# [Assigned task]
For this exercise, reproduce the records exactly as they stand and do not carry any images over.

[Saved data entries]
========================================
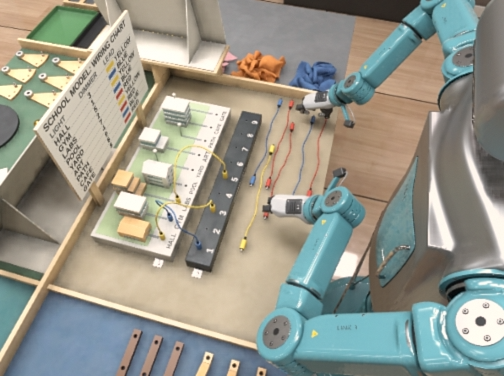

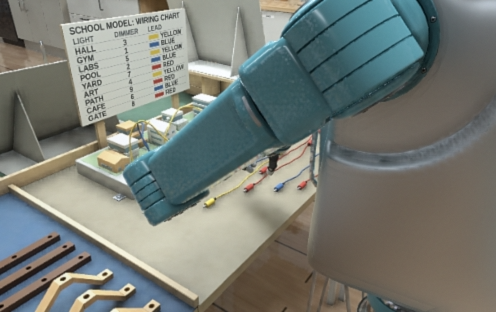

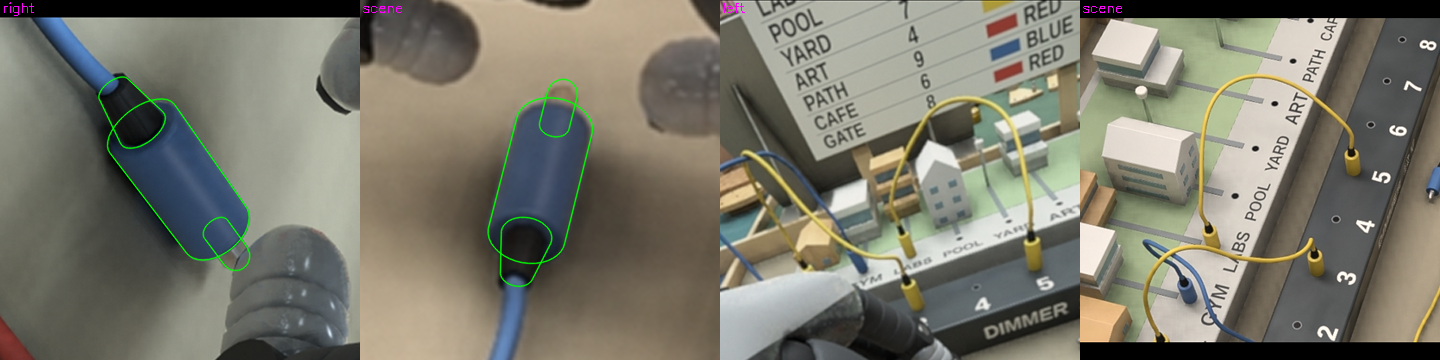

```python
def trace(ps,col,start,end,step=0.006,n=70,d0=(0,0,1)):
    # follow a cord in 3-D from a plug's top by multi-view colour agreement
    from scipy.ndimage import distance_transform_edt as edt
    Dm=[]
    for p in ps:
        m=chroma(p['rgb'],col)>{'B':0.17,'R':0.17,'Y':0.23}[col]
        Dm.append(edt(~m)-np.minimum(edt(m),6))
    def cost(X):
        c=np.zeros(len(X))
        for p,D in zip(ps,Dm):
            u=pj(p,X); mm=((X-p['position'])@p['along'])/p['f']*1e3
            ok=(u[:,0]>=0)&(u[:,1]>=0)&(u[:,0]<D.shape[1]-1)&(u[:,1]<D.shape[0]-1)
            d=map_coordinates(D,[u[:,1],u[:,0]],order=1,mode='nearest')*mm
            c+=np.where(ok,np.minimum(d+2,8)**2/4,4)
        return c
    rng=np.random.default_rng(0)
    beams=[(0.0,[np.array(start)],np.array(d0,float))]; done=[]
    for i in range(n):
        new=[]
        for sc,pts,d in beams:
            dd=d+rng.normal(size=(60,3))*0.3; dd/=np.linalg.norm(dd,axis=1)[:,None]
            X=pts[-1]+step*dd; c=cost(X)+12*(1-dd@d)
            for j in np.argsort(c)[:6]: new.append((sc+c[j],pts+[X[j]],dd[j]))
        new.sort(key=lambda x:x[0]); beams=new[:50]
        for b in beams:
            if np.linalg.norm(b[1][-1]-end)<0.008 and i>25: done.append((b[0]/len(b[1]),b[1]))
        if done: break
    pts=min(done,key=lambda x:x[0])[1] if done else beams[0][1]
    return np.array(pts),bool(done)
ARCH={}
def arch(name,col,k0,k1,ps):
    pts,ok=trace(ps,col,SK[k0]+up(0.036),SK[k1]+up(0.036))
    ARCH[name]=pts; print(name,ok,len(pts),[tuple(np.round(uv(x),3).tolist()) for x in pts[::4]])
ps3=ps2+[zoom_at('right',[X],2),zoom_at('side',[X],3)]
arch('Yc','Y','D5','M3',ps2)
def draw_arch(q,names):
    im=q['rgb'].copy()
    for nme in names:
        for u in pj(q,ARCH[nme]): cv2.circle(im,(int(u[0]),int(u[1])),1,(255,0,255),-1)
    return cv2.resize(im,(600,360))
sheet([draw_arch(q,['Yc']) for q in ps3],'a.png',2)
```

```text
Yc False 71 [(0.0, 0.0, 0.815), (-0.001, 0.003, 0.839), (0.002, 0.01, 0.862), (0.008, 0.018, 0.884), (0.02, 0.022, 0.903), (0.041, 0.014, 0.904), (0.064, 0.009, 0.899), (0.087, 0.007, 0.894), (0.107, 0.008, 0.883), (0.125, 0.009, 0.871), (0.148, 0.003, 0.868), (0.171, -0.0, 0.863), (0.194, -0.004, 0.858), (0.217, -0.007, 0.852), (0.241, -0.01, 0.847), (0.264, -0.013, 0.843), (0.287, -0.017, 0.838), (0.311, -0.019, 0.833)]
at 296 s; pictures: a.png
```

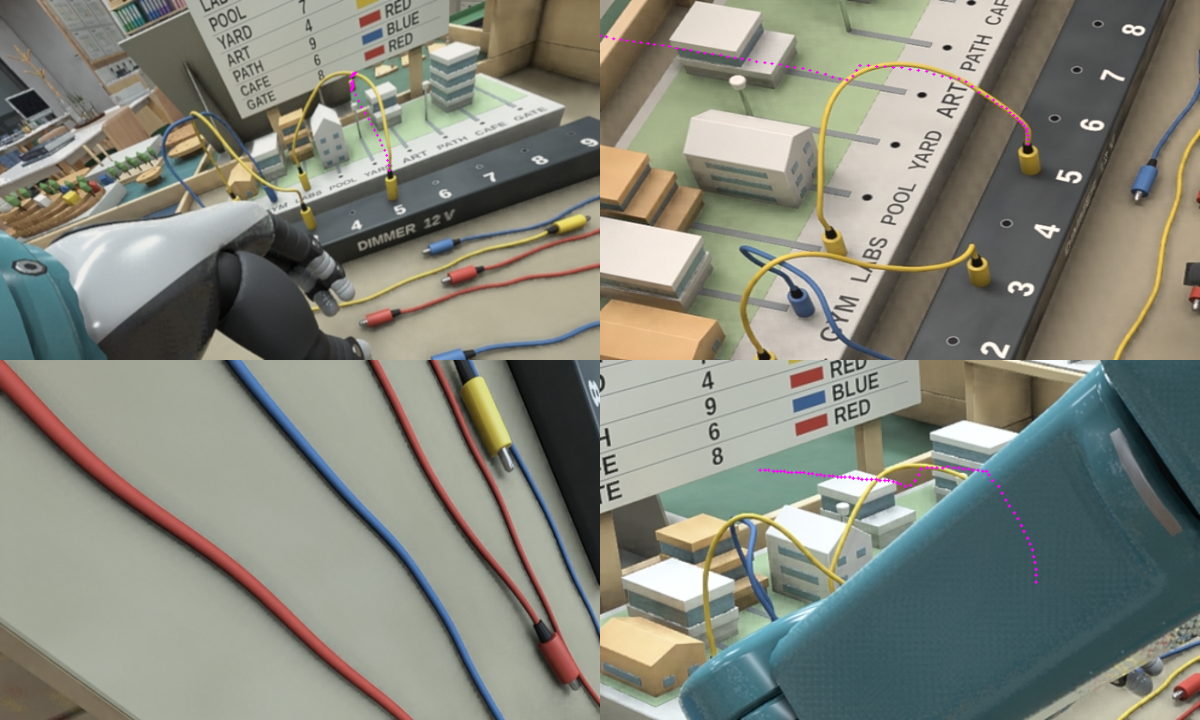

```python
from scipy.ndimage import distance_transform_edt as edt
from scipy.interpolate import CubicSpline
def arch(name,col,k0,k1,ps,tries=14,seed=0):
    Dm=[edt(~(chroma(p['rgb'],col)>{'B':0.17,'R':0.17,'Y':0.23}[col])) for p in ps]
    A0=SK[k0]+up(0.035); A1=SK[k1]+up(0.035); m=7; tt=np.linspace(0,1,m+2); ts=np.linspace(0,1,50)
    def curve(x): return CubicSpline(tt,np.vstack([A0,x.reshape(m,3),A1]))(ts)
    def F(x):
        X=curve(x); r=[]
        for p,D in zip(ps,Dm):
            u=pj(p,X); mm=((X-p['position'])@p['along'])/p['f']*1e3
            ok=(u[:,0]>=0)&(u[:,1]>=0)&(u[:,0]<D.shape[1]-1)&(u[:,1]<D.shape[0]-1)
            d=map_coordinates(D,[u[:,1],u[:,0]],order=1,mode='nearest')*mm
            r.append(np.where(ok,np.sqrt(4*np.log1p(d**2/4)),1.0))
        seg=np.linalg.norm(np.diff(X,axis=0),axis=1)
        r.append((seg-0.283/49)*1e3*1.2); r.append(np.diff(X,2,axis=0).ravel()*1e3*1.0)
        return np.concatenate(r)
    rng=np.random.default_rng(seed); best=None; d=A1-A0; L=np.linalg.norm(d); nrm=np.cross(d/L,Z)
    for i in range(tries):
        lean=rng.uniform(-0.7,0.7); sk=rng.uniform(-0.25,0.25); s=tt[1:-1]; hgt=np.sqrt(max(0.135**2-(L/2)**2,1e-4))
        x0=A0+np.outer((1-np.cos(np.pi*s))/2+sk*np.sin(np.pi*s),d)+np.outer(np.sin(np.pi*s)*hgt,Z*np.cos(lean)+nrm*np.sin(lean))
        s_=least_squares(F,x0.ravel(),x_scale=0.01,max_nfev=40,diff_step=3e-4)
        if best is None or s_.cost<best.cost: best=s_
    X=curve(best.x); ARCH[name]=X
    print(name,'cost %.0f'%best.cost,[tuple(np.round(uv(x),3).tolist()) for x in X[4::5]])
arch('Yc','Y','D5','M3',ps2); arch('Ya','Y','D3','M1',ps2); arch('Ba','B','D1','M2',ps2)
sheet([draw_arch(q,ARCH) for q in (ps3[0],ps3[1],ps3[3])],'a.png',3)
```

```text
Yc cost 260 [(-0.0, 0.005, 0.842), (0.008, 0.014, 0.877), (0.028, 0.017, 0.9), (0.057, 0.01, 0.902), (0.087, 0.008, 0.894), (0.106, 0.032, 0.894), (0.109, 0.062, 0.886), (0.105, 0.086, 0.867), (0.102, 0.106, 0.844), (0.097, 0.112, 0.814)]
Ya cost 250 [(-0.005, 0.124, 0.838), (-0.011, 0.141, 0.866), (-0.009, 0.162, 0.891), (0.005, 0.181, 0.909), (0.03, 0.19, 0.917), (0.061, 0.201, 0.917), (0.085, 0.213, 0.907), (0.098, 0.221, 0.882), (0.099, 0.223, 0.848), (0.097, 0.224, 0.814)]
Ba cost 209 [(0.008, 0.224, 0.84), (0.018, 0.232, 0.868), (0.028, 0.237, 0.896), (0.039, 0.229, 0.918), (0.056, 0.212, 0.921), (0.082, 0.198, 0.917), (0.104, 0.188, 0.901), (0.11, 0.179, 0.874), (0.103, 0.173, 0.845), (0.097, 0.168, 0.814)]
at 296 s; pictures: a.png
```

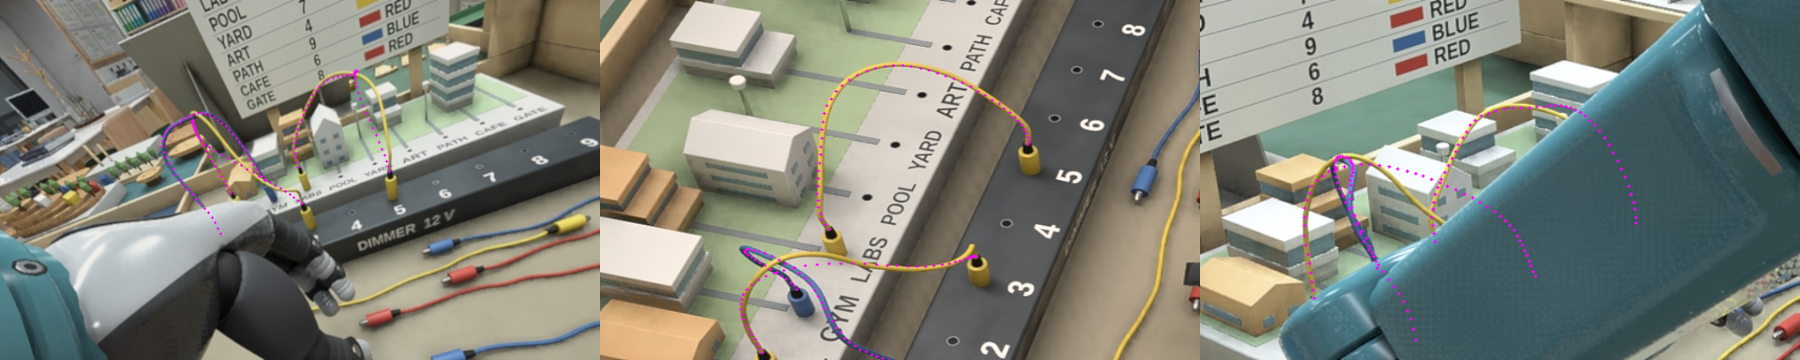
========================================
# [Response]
```python
def trace(ps,col,start,end,step=0.006,n=70,d0=(0,0,1)):
    # follow a cord in 3-D from a plug's top by multi-view colour agreement
    from scipy.ndimage import distance_transform_edt as edt
    Dm=[]
    for p in ps:
        m=chroma(p['rgb'],col)>{'B':0.17,'R':0.17,'Y':0.23}[col]
        Dm.append(edt(~m)-np.minimum(edt(m),6))
    def cost(X):
        c=np.zeros(len(X))
        for p,D in zip(ps,Dm):
            u=pj(p,X); mm=((X-p['position'])@p['along'])/p['f']*1e3
            ok=(u[:,0]>=0)&(u[:,1]>=0)&(u[:,0]<D.shape[1]-1)&(u[:,1]<D.shape[0]-1)
            d=map_coordinates(D,[u[:,1],u[:,0]],order=1,mode='nearest')*mm
            c+=np.where(ok,np.minimum(d+2,8)**2/4,4)
        return c
    rng=np.random.default_rng(0)
    beams=[(0.0,[np.array(start)],np.array(d0,float))]; done=[]
    for i in range(n):
        new=[]
        for sc,pts,d in beams:
            dd=d+rng.normal(size=(60,3))*0.3; dd/=np.linalg.norm(dd,axis=1)[:,None]
            X=pts[-1]+step*dd; c=cost(X)+12*(1-dd@d)
            for j in np.argsort(c)[:6]: new.append((sc+c[j],pts+[X[j]],dd[j]))
        new.sort(key=lambda x:x[0]); beams=new[:50]
        for b in beams:
            if np.linalg.norm(b[1][-1]-end)<0.008 and i>25: done.append((b[0]/len(b[1]),b[1]))
        if done: break
    pts=min(done,key=lambda x:x[0])[1] if done else beams[0][1]
    return np.array(pts),bool(done)
ARCH={}
def arch(name,col,k0,k1,ps):
    pts,ok=trace(ps,col,SK[k0]+up(0.036),SK[k1]+up(0.036))
    ARCH[name]=pts; print(name,ok,len(pts),[tuple(np.round(uv(x),3).tolist()) for x in pts[::4]])
ps3=ps2+[zoom_at('right',[X],2),zoom_at('side',[X],3)]
arch('Yc','Y','D5','M3',ps2)
def draw_arch(q,names):
    im=q['rgb'].copy()
    for nme in names:
        for u in pj(q,ARCH[nme]): cv2.circle(im,(int(u[0]),int(u[1])),1,(255,0,255),-1)
    return cv2.resize(im,(600,360))
sheet([draw_arch(q,['Yc']) for q in ps3],'a.png',2)
```

```text
Yc False 71 [(0.0, 0.0, 0.815), (-0.001, 0.003, 0.839), (0.002, 0.01, 0.862), (0.008, 0.018, 0.884), (0.02, 0.022, 0.903), (0.041, 0.014, 0.904), (0.064, 0.009, 0.899), (0.087, 0.007, 0.894), (0.107, 0.008, 0.883), (0.125, 0.009, 0.871), (0.148, 0.003, 0.868), (0.171, -0.0, 0.863), (0.194, -0.004, 0.858), (0.217, -0.007, 0.852), (0.241, -0.01, 0.847), (0.264, -0.013, 0.843), (0.287, -0.017, 0.838), (0.311, -0.019, 0.833)]
at 296 s; pictures: a.png
```


```python
from scipy.ndimage import distance_transform_edt as edt
from scipy.interpolate import CubicSpline
def arch(name,col,k0,k1,ps,tries=14,seed=0):
    Dm=[edt(~(chroma(p['rgb'],col)>{'B':0.17,'R':0.17,'Y':0.23}[col])) for p in ps]
    A0=SK[k0]+up(0.035); A1=SK[k1]+up(0.035); m=7; tt=np.linspace(0,1,m+2); ts=np.linspace(0,1,50)
    def curve(x): return CubicSpline(tt,np.vstack([A0,x.reshape(m,3),A1]))(ts)
    def F(x):
        X=curve(x); r=[]
        for p,D in zip(ps,Dm):
            u=pj(p,X); mm=((X-p['position'])@p['along'])/p['f']*1e3
            ok=(u[:,0]>=0)&(u[:,1]>=0)&(u[:,0]<D.shape[1]-1)&(u[:,1]<D.shape[0]-1)
            d=map_coordinates(D,[u[:,1],u[:,0]],order=1,mode='nearest')*mm
            r.append(np.where(ok,np.sqrt(4*np.log1p(d**2/4)),1.0))
        seg=np.linalg.norm(np.diff(X,axis=0),axis=1)
        r.append((seg-0.283/49)*1e3*1.2); r.append(np.diff(X,2,axis=0).ravel()*1e3*1.0)
        return np.concatenate(r)
    rng=np.random.default_rng(seed); best=None; d=A1-A0; L=np.linalg.norm(d); nrm=np.cross(d/L,Z)
    for i in range(tries):
        lean=rng.uniform(-0.7,0.7); sk=rng.uniform(-0.25,0.25); s=tt[1:-1]; hgt=np.sqrt(max(0.135**2-(L/2)**2,1e-4))
        x0=A0+np.outer((1-np.cos(np.pi*s))/2+sk*np.sin(np.pi*s),d)+np.outer(np.sin(np.pi*s)*hgt,Z*np.cos(lean)+nrm*np.sin(lean))
        s_=least_squares(F,x0.ravel(),x_scale=0.01,max_nfev=40,diff_step=3e-4)
        if best is None or s_.cost<best.cost: best=s_
    X=curve(best.x); ARCH[name]=X
    print(name,'cost %.0f'%best.cost,[tuple(np.round(uv(x),3).tolist()) for x in X[4::5]])
arch('Yc','Y','D5','M3',ps2); arch('Ya','Y','D3','M1',ps2); arch('Ba','B','D1','M2',ps2)
sheet([draw_arch(q,ARCH) for q in (ps3[0],ps3[1],ps3[3])],'a.png',3)
```

```text
Yc cost 260 [(-0.0, 0.005, 0.842), (0.008, 0.014, 0.877), (0.028, 0.017, 0.9), (0.057, 0.01, 0.902), (0.087, 0.008, 0.894), (0.106, 0.032, 0.894), (0.109, 0.062, 0.886), (0.105, 0.086, 0.867), (0.102, 0.106, 0.844), (0.097, 0.112, 0.814)]
Ya cost 250 [(-0.005, 0.124, 0.838), (-0.011, 0.141, 0.866), (-0.009, 0.162, 0.891), (0.005, 0.181, 0.909), (0.03, 0.19, 0.917), (0.061, 0.201, 0.917), (0.085, 0.213, 0.907), (0.098, 0.221, 0.882), (0.099, 0.223, 0.848), (0.097, 0.224, 0.814)]
Ba cost 209 [(0.008, 0.224, 0.84), (0.018, 0.232, 0.868), (0.028, 0.237, 0.896), (0.039, 0.229, 0.918), (0.056, 0.212, 0.921), (0.082, 0.198, 0.917), (0.104, 0.188, 0.901), (0.11, 0.179, 0.874), (0.103, 0.173, 0.845), (0.097, 0.168, 0.814)]
at 296 s; pictures: a.png
```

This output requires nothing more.